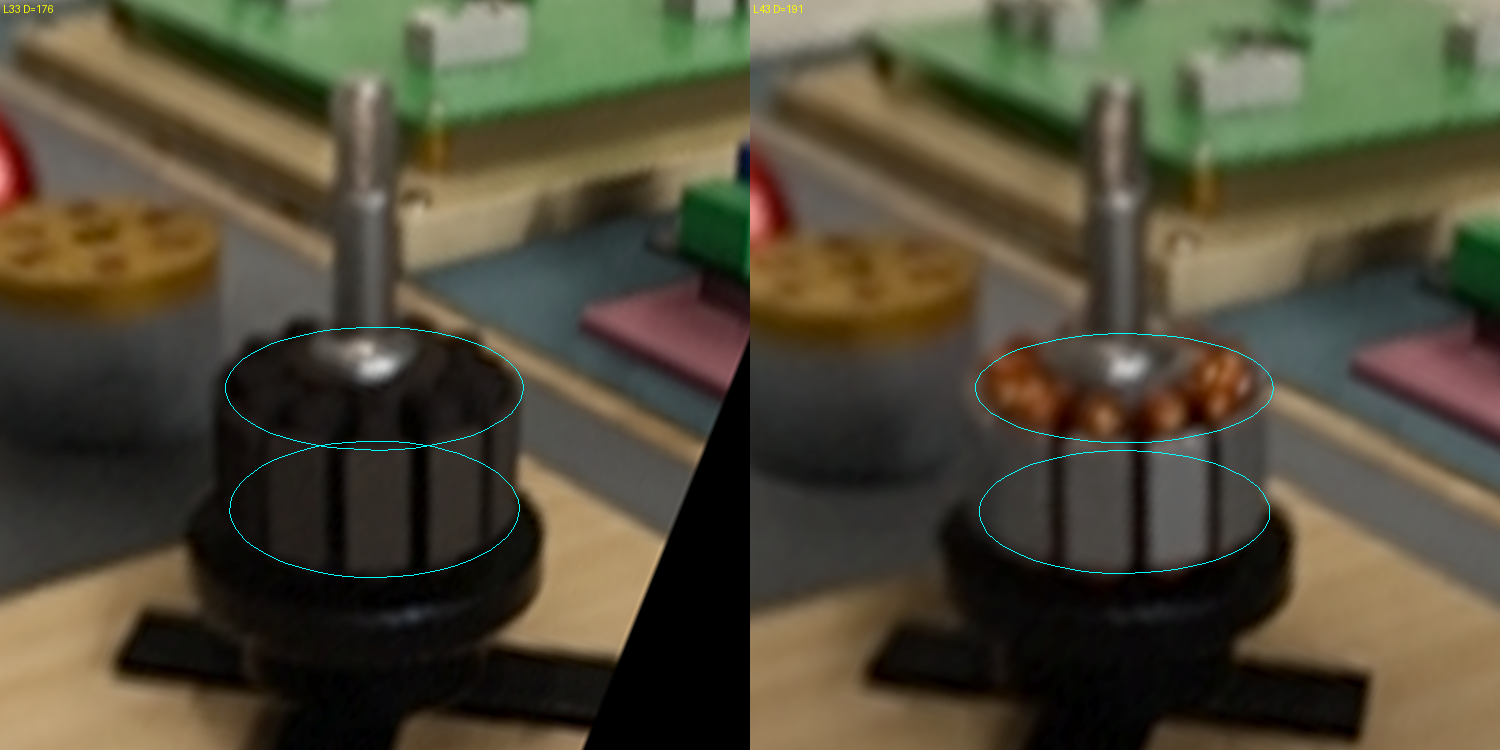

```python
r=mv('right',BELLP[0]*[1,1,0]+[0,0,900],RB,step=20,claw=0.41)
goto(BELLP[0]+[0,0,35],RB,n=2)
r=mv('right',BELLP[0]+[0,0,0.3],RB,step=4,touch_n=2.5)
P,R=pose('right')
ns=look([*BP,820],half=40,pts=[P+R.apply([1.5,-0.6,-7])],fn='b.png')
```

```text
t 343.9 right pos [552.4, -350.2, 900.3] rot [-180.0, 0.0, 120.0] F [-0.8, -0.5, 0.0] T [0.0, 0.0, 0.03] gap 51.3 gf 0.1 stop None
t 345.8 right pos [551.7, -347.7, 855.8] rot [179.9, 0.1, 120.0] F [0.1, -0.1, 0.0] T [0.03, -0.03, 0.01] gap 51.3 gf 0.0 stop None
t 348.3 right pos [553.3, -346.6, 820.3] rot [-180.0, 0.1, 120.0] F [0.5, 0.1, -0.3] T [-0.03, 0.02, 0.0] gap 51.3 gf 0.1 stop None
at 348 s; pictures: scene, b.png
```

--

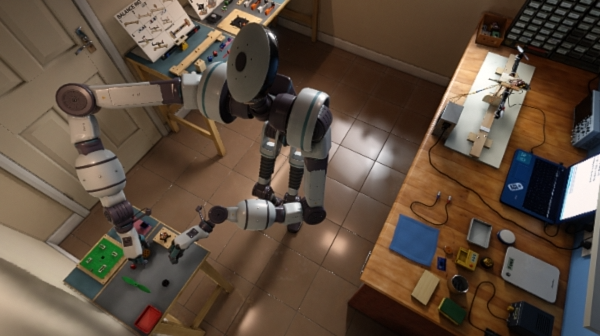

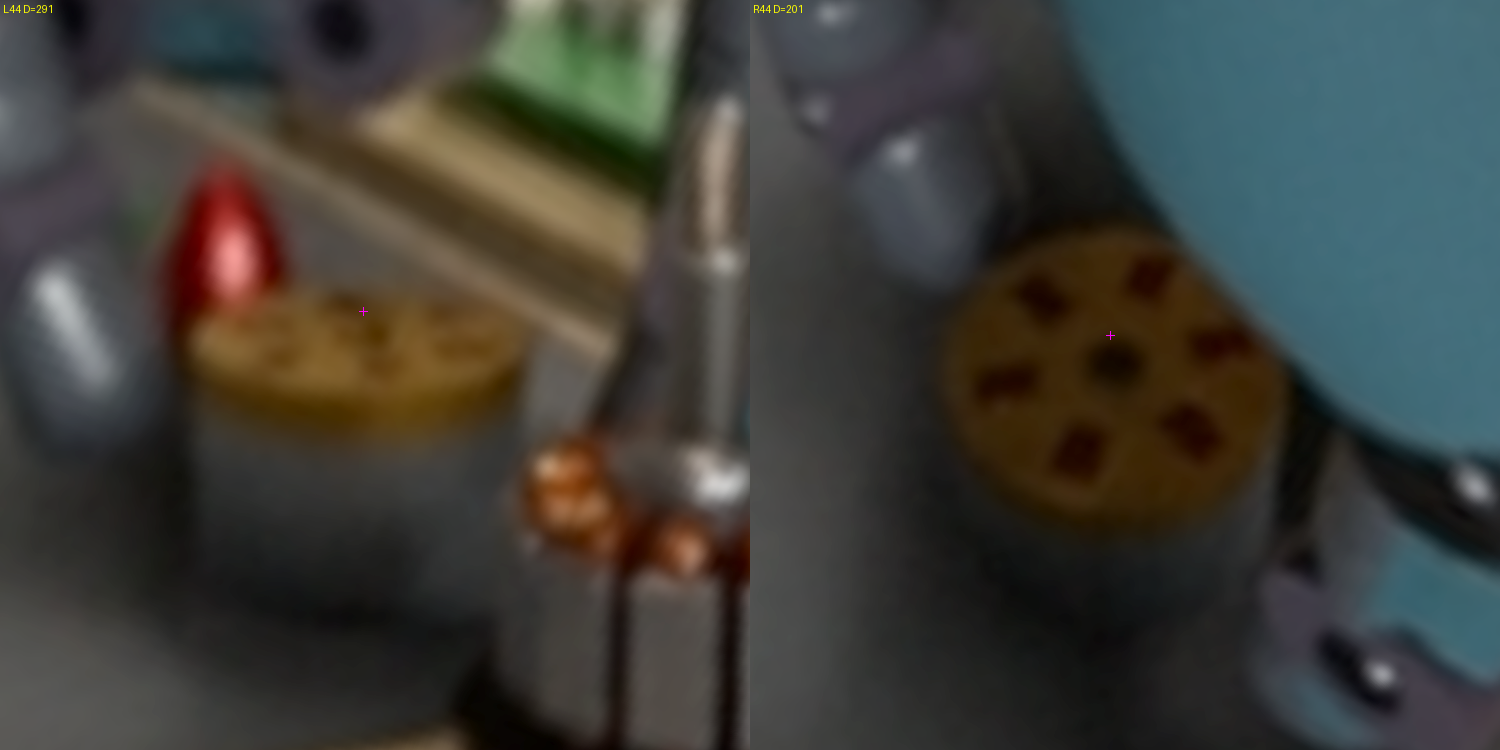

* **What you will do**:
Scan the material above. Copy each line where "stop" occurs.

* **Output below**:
t 343.9 right pos [552.4, -350.2, 900.3] rot [-180.0, 0.0, 120.0] F [-0.8, -0.5, 0.0] T [0.0, 0.0, 0.03] gap 51.3 gf 0.1 stop None
t 345.8 right pos [551.7, -347.7, 855.8] rot [179.9, 0.1, 120.0] F [0.1, -0.1, 0.0] T [0.03, -0.03, 0.01] gap 51.3 gf 0.0 stop None
t 348.3 right pos [553.3, -346.6, 820.3] rot [-180.0, 0.1, 120.0] F [0.5, 0.1, -0.3] T [-0.03, 0.02, 0.0] gap 51.3 gf 0.1 stop None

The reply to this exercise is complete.